Я видел оборванных, грязных и злых людей, завистливо осматривавших мой кафтан, казавшийся им щегольским. Я видел сотни изнуренных голодом и лишениями чернорабочих, через силу тащивших тяжелые тачки на постройке какого-то военного укрепления. Я видел распоряжавшихся ими надсмотрщиков, управлявших бичами не хуже своих коллег на американских плантациях. Я видел избушки без крыш на окраине города, голых ребятишек с раздутыми животами, женщин, надорванных непосильной работой. Я видел преступников, выглядывавших из-за решеток огромных домов, и, наконец, видел золоченые кареты, разодетых дам, праздных господ, драгоценные безделушки в окнах у ювелиров, переполненные посетителями шантаны. В порту слонялись безработные докеры, на рынках шмыгали мелкие воришки, на бульварах сидели непотребные женщины, нахально предлагавшие свои услуги.

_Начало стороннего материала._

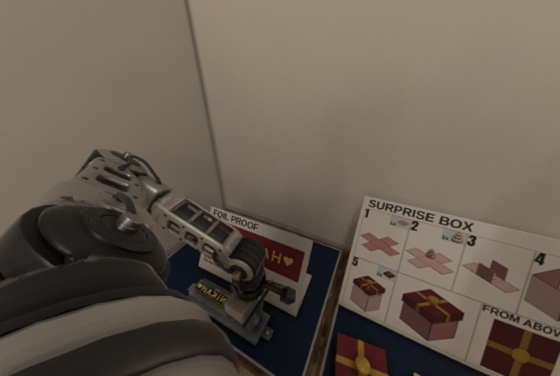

Нищета, преступления, роскошь — все особенности больших городов Европы были свойственны и этому городу. Ничто не говорило о том, что я нахожусь в стране, осуществившей все лучшие мечты человечества.

Поражало обилие военных: черные, коричневые, серые мундиры, повязки, украшенные ломаным крестом, встречались всюду; бульвары, рестораны, улицы были переполнены ими. Держались военные полными хозяевами, третировали штатских, как это бывает и у нас в Британии во время войны.